Грянул выстрел. Когда дым рассеялся, карниз противоположного дома был пуст.
– Теперича не вижу, – ответил граф, – ибо улетела птица сия, звука выстрела устрашившись.
– И пулю с собой унесла, – усмехнулась Джейн, – ибо нет следа пулевого на стене противоположной!
Тут в голову графа Макдауэлла, к оригинальным мыслям (аки и у миссис Гамильтон!) непривычную одна из таковых мыслей пожаловала, и воскликнул он с радостию:
– А потому следа пулевого нет, что и пули-то не было, ибо был сей выстрел холостой! А будь в стволе пуля, разнесла бы оная окно вдребезги, ибо не способен сей горе-стрелОк попасть не токмо во пташку малую, но и в форточку открытую!
И засмеялись патриоты шотландские над офицером аглицким, коий не токмо не закричал истошно, правоту свою доказывая, но даже от стыда не покраснел (вот ведь какой бесстыдник!). Но лишь кончился смех сей патриотический, заглаголила Джейн, к тому времени уже у окна стоЯщая:
– А чем тогда объяснить наличие на земле птахи малой окровавленной и бездыханной?

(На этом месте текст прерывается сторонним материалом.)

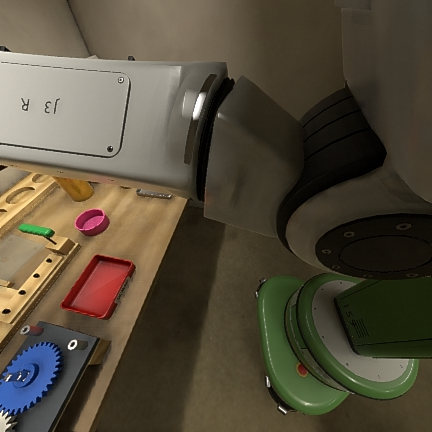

И покраснел от сего вопроса граф Макдауэлл аки помидор, к тому времени уже из Южной Америки в Европу завезённый, но ещё съедобным не признанный. Виконт же аглицкий не токмо не стал добивать издёвками графа шотландского, но даже встал на защиту оного:
– Не пристало девице благочестивой позорить мужчину пред людьми хоть и безмерно уважаемыми, но посторонними. Информацию сию компрометирующую сообщить следовало с ока на око (даже при наличии пары очей у каждого из собеседников) али, аки глаголят по ту сторону пролива ламаншского, «тет-а-тет». Я же в оправдание графа высокородного признать готов, что мог по рассеянности моей один из патронов холостым оказаться, а пташку сию на охоте подстрелили, а опосля выкинули ввиду малости размеров ея. Так же признать готов, что стрелком являюсь неискусным. И коли граф благородный во стрельбе искусный горит желанием подстрелить на дуэли столь лёгкую добычу, коей Ваш слуга покорный является, то готов перейти со смирением из мира бренного в мир вечный!

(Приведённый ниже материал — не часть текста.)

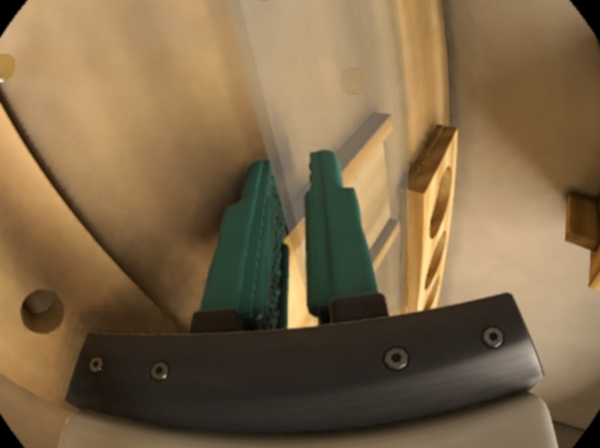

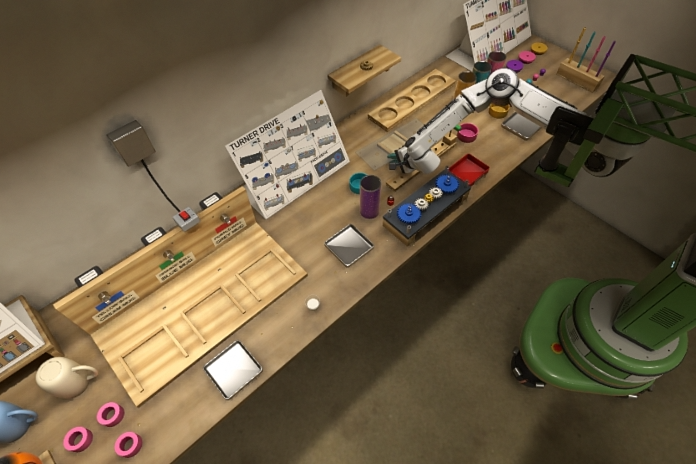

Граф Макдауэлл не упустил свой шанс избежать столь нежеланной дуэли:
– Ну что Вы, виконт! Нет мне никакого интереса со столь слабым стрелком тягаться. Умеете ли Вы в шахматы играть?

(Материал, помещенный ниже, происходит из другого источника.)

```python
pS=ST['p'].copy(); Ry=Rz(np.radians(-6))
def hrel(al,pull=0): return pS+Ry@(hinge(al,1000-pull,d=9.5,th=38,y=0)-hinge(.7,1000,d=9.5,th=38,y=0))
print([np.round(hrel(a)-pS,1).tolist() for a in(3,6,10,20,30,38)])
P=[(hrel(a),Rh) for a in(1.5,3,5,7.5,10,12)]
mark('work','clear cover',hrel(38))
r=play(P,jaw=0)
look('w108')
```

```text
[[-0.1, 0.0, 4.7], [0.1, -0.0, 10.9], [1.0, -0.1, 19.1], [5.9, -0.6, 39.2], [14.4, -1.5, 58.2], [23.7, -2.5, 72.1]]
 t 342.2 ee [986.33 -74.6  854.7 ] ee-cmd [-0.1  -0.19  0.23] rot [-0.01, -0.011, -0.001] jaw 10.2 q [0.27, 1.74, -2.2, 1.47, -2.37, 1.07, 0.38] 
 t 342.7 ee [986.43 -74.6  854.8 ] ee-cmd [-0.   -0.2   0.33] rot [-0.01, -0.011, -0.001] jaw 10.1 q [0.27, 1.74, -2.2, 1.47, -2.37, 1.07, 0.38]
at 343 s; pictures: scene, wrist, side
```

– Правила сей игры ведаю, Ваше Сиятельство, но сосед мой лондонский некий сапожник Мэтью Хогарт «чешет» меня, аки в нашем кавалерийском полку глаголят, «и во хвост, и во гриву»!
– А я же не токмо слуг своих обыгрываю, но и гостей!
– … Ибо боятся те и другие, – очередной раз Джейн Гамильтон не удержалась, – гнева Вашего высокородного в случае результата для Вашего Сиятельства неблагоприятного.
Но тут встретила девица строптивая взгляд виконта укоризненный и с видом раскаянным молвила:
– Предлагаю считать слова мои последние «тет-а-тет» произнесёнными и ушей посторонних не достигшими!
– Я же предлагаю, – предложил граф Макдауэлл, – разыграть сию девицу нахальную в игру шахматную. И коли одержу я викторию славную, то заберёте назад своё предложение брачное необдуманное, аки уже советовала достойнейшая мать недостойной невесты сей.
– Я готов, – ответил виконт, – во знак уважения к роду Макдауэллов древнему уступить Вам мою Джейн, несмотря на характер несахарный обожаемую, во случае даже результата ничейного (тут Джейн хотела устремить на жениха взор презрительный, но почуяв в словах сих подвох, попридержала взгляд свой горгономедузий!). Но хотел бы предупредить честно соперника столь грозного, что упомянутый Мэтью Хогарт входит во тройку сильнейших шахматистов аглицких, и никто, окромя двоих прочих сей тройки участников не способен супротив сего сапожника устоять. Я же примерно в каждой пятой партии хоть и в состоянии сильно потрёпанном, но на ничью уползаю. А недавно мистер Хогарт признал, что провёл я партию блестяще и одержал викторию славную! Правда, похвала сия меня такою радостию наполнила, что сделал ход идиотский и проиграл очередной раз.
– Что-то неохота мне, игроку сплошные виктории одерживающему, – проговорил Макдауэлл, – играть с шахматистом, почти всегда проигрывающим и лишь иногда на ничью уползающим, аки пёс побитый!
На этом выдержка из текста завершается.